= Monmouth University Department of Art and Design =

Monmouth University's Department of Art and Design, located on Monmouth University campus in West Long Branch, New Jersey, offers several undergraduate degrees.

== Degrees ==
- BFA and BA

== Exhibitions ==
The Department of Art and Design is an active participant in the arts of Monmouth. It maintains multiple galleries for exhibiting creative works of students, faculty, and staff, as well as practicing artists and designers. Information on gallery exhibitions and other events and activities associated with art and design can be found on the Arts of Monmouth website.

== Facilities ==
The Department of Art and Design's facilities include multiple Mac computer labs with current software and hardware, drawing studios, painting studios, sculpture studios, darkrooms for photography, printmaking studios including all forms of traditional print including papermaking and BookArts, and much more.

== Achievements of Faculty and Staff ==
The recent achievements of faculty and staff can be found on the Department of Art and Design's Announcements webpage.

Notable achievements of faculty members are documented on their websites, which can be found on the Department of Art and Design's Faculty Members webpage.

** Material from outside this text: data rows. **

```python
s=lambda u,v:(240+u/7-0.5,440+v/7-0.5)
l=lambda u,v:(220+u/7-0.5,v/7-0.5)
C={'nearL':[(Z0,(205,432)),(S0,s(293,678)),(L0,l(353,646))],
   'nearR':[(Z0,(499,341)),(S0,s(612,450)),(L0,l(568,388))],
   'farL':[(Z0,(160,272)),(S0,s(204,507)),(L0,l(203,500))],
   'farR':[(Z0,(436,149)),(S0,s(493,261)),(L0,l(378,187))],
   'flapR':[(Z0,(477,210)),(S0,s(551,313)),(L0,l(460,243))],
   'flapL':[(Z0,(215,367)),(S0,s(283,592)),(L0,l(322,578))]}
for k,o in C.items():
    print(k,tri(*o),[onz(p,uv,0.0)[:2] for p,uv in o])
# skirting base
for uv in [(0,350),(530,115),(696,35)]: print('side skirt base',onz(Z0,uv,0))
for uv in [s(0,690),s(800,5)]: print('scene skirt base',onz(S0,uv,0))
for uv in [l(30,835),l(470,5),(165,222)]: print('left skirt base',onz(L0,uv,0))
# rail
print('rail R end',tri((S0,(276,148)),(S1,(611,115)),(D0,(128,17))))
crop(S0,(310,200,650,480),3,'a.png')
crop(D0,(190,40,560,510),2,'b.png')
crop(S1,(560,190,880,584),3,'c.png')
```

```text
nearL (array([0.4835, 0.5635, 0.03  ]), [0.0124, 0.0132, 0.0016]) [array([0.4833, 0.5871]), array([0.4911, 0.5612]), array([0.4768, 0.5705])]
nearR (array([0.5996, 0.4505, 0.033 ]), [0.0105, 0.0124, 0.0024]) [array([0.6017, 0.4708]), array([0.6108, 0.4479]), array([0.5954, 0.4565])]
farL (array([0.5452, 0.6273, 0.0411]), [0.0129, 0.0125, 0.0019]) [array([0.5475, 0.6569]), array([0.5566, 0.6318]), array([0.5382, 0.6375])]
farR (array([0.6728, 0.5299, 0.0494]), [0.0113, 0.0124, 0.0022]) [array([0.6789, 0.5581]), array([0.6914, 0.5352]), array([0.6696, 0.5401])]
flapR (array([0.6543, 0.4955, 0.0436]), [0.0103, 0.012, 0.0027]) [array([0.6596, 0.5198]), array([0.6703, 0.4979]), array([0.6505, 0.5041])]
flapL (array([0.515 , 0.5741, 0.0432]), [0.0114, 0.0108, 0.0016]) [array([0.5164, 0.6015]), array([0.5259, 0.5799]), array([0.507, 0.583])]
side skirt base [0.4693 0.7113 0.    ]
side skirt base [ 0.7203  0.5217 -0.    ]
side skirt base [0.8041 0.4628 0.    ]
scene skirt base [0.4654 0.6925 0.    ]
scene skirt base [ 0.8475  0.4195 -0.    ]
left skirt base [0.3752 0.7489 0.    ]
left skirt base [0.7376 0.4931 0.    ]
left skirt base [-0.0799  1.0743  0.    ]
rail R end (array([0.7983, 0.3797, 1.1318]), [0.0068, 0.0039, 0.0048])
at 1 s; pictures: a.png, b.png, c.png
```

== Achievements of Monmouth University Art and Design Students ==
The recent achievements of students can be found on the Department of Art and Design's Announcements webpage as well.

2011

Brielle Wilson - Semi-finalist in the Cereplast Bioplastics competition. Two of the student's designs have made it to the Top 200. The design's were created in the AR 172 Computer Graphics course taught by Professor Edward Johnston. See the student's designs in the reference links.
Learn more about the competition in the reference link.

2010

Jillanne Chimento - one of eight finalists in the first Dunkin' Donuts Donut Art competition

Brittany Platt - won the First Place of the Siggraph Annual International SpaceTime Student Exhibition (Poster category). Professor Jing Zhou served as the faculty advisor.

2009

Simone Takacs - won the Third Prize of the Siggraph Annual International SpaceTime Exhibition (Poster category). Professor Jing Zhou served as the faculty advisor.